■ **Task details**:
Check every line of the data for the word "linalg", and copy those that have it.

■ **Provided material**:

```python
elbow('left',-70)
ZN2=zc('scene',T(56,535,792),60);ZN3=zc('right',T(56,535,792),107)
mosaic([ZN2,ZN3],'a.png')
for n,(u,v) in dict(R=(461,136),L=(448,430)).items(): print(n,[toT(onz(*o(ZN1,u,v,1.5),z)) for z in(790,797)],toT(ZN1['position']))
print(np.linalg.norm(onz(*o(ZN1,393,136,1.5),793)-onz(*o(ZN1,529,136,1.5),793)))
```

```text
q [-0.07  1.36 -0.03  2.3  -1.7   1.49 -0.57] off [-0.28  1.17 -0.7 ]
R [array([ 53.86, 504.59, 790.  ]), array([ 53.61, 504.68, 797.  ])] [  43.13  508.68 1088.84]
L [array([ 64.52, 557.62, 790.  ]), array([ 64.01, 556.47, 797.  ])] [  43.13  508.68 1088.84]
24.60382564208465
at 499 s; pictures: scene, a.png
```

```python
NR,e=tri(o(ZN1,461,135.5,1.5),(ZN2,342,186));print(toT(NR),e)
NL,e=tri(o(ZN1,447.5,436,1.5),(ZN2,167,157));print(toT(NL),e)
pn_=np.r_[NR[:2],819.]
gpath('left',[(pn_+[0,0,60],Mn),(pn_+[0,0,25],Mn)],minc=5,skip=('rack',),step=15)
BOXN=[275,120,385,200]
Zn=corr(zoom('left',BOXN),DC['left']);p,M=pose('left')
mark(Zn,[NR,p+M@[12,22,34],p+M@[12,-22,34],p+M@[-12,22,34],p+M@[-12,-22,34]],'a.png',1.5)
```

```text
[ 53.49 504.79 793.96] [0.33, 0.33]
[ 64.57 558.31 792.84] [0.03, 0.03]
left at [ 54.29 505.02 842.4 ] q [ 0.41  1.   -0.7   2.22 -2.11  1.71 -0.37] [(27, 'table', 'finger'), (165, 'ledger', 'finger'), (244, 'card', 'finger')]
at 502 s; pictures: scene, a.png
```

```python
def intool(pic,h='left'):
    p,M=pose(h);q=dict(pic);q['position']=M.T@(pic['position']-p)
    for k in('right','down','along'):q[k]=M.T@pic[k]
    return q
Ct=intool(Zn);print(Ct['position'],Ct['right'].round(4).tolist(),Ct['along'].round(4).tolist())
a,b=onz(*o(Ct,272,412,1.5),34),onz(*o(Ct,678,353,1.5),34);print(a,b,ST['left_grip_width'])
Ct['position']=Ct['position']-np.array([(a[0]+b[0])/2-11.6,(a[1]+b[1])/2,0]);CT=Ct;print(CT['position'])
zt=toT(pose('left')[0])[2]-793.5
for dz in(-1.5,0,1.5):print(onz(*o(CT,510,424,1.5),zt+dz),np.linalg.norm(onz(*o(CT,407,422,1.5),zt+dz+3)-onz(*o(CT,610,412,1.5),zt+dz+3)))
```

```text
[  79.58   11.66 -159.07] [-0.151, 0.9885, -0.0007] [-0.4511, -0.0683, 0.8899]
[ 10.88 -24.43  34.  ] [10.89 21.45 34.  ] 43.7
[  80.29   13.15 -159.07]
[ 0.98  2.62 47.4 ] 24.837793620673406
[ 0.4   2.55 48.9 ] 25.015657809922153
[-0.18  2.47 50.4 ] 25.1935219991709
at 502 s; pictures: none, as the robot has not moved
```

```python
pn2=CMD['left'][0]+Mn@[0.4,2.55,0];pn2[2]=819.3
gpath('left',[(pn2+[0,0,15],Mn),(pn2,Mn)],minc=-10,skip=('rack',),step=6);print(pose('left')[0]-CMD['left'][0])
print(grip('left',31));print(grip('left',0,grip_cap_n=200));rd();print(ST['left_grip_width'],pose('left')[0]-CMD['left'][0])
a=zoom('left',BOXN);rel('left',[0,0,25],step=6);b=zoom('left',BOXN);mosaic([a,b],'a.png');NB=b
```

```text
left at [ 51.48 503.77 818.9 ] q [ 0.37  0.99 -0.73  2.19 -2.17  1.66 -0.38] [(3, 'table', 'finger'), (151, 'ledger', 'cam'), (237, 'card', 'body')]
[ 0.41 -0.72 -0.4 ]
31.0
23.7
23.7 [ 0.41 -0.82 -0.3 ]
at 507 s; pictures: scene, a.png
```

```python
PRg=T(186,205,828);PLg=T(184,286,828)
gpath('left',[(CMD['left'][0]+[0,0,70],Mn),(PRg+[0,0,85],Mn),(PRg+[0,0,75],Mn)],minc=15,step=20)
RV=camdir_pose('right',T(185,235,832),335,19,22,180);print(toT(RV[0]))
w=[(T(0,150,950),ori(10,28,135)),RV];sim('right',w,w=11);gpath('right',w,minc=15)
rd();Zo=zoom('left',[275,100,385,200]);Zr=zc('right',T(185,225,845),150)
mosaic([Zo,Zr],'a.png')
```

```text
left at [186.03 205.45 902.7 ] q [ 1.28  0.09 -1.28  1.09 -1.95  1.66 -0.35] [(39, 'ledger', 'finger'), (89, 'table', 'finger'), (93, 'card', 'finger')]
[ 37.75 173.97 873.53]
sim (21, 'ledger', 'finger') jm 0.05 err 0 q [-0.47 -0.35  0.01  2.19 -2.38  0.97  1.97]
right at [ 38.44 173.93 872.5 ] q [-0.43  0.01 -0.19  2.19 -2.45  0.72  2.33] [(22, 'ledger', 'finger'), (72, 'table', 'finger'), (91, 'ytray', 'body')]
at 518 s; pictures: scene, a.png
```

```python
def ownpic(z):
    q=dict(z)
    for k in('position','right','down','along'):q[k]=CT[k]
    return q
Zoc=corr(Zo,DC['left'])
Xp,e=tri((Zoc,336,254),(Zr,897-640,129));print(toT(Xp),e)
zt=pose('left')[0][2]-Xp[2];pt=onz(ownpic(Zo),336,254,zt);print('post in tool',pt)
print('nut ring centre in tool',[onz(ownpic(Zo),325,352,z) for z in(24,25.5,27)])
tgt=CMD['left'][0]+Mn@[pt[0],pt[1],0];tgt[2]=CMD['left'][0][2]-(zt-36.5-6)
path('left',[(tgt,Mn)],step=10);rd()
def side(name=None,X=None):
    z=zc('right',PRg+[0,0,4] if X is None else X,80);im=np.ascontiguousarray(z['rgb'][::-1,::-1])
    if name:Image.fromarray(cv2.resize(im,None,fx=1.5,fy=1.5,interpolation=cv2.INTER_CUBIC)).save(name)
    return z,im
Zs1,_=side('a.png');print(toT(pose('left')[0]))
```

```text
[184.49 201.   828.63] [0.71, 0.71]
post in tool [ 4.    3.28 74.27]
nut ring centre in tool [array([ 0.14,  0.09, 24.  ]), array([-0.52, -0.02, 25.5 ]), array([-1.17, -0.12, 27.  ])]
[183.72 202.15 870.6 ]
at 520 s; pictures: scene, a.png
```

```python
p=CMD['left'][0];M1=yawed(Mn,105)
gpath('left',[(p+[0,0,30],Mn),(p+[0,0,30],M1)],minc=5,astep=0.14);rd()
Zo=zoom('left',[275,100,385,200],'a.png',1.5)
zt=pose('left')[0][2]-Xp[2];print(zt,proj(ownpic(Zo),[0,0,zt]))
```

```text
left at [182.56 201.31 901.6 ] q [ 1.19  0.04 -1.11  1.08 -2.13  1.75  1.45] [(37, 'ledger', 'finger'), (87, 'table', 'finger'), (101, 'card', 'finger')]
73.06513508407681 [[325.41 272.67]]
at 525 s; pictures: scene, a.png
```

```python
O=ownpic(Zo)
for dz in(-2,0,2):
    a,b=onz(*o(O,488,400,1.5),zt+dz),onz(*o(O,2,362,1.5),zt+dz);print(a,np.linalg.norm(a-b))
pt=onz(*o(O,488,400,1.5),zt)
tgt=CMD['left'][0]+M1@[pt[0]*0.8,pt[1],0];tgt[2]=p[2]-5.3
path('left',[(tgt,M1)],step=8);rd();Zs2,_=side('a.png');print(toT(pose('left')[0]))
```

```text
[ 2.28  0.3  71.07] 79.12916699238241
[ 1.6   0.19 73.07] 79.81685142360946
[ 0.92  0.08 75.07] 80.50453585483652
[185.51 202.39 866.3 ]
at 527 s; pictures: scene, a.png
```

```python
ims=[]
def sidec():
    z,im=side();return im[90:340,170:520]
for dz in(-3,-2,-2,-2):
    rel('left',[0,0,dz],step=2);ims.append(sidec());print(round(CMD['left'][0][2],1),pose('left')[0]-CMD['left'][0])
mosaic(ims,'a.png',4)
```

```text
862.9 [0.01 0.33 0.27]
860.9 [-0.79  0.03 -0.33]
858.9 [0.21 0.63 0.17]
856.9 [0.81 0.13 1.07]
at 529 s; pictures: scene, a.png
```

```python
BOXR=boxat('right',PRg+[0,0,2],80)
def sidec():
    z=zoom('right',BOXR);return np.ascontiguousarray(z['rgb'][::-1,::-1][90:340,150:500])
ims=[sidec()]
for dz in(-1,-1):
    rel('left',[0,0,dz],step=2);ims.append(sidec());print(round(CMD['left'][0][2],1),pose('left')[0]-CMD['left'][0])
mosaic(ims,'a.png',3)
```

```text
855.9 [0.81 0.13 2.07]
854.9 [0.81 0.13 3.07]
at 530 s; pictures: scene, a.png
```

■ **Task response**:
print(np.linalg.norm(onz(*o(ZN1,393,136,1.5),793)-onz(*o(ZN1,529,136,1.5),793)))
for dz in(-1.5,0,1.5):print(onz(*o(CT,510,424,1.5),zt+dz),np.linalg.norm(onz(*o(CT,407,422,1.5),zt+dz+3)-onz(*o(CT,610,412,1.5),zt+dz+3)))
    a,b=onz(*o(O,488,400,1.5),zt+dz),onz(*o(O,2,362,1.5),zt+dz);print(a,np.linalg.norm(a-b))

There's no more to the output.